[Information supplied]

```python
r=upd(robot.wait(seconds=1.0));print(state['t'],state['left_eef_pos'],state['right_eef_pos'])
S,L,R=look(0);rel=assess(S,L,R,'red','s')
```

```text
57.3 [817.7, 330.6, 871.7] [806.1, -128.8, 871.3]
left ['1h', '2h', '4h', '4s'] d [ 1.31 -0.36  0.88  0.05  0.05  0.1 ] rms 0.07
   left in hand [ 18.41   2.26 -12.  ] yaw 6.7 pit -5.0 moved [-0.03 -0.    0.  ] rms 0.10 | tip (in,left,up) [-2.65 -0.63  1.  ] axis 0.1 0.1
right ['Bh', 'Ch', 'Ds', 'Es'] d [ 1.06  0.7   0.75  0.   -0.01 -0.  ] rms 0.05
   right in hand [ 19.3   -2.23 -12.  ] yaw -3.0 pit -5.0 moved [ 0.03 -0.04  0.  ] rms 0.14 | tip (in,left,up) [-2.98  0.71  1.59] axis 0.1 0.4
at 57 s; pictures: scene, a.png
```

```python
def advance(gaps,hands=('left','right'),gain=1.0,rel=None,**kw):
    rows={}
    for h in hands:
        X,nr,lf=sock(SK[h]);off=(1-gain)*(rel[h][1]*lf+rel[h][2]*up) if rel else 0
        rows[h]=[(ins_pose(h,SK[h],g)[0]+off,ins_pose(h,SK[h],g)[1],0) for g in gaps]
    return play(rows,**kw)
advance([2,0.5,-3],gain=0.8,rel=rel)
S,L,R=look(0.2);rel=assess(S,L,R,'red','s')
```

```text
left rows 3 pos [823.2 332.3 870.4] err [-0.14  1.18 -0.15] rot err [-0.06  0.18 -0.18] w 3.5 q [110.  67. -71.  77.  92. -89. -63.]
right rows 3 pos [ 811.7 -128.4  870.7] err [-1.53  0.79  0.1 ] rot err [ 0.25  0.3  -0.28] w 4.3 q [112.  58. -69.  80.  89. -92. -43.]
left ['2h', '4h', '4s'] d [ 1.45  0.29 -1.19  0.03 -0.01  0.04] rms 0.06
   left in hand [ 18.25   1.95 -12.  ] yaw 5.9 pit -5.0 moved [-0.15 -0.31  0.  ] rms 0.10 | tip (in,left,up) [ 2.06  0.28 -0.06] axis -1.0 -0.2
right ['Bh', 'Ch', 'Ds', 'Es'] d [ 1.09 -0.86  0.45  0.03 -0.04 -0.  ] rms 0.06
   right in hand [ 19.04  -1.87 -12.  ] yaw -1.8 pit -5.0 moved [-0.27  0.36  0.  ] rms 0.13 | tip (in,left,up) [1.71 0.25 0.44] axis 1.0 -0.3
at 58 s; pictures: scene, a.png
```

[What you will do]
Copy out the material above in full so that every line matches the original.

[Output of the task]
```python
r=upd(robot.wait(seconds=1.0));print(state['t'],state['left_eef_pos'],state['right_eef_pos'])
S,L,R=look(0);rel=assess(S,L,R,'red','s')
```

```text
57.3 [817.7, 330.6, 871.7] [806.1, -128.8, 871.3]
left ['1h', '2h', '4h', '4s'] d [ 1.31 -0.36  0.88  0.05  0.05  0.1 ] rms 0.07
   left in hand [ 18.41   2.26 -12.  ] yaw 6.7 pit -5.0 moved [-0.03 -0.    0.  ] rms 0.10 | tip (in,left,up) [-2.65 -0.63  1.  ] axis 0.1 0.1
right ['Bh', 'Ch', 'Ds', 'Es'] d [ 1.06  0.7   0.75  0.   -0.01 -0.  ] rms 0.05
   right in hand [ 19.3   -2.23 -12.  ] yaw -3.0 pit -5.0 moved [ 0.03 -0.04  0.  ] rms 0.14 | tip (in,left,up) [-2.98  0.71  1.59] axis 0.1 0.4
at 57 s; pictures: scene, a.png
```

```python
def advance(gaps,hands=('left','right'),gain=1.0,rel=None,**kw):
    rows={}
    for h in hands:
        X,nr,lf=sock(SK[h]);off=(1-gain)*(rel[h][1]*lf+rel[h][2]*up) if rel else 0
        rows[h]=[(ins_pose(h,SK[h],g)[0]+off,ins_pose(h,SK[h],g)[1],0) for g in gaps]
    return play(rows,**kw)
advance([2,0.5,-3],gain=0.8,rel=rel)
S,L,R=look(0.2);rel=assess(S,L,R,'red','s')
```

```text
left rows 3 pos [823.2 332.3 870.4] err [-0.14  1.18 -0.15] rot err [-0.06  0.18 -0.18] w 3.5 q [110.  67. -71.  77.  92. -89. -63.]
right rows 3 pos [ 811.7 -128.4  870.7] err [-1.53  0.79  0.1 ] rot err [ 0.25  0.3  -0.28] w 4.3 q [112.  58. -69.  80.  89. -92. -43.]
left ['2h', '4h', '4s'] d [ 1.45  0.29 -1.19  0.03 -0.01  0.04] rms 0.06
   left in hand [ 18.25   1.95 -12.  ] yaw 5.9 pit -5.0 moved [-0.15 -0.31  0.  ] rms 0.10 | tip (in,left,up) [ 2.06  0.28 -0.06] axis -1.0 -0.2
right ['Bh', 'Ch', 'Ds', 'Es'] d [ 1.09 -0.86  0.45  0.03 -0.04 -0.  ] rms 0.06
   right in hand [ 19.04  -1.87 -12.  ] yaw -1.8 pit -5.0 moved [-0.27  0.36  0.  ] rms 0.13 | tip (in,left,up) [1.71 0.25 0.44] axis 1.0 -0.3
at 58 s; pictures: scene, a.png
```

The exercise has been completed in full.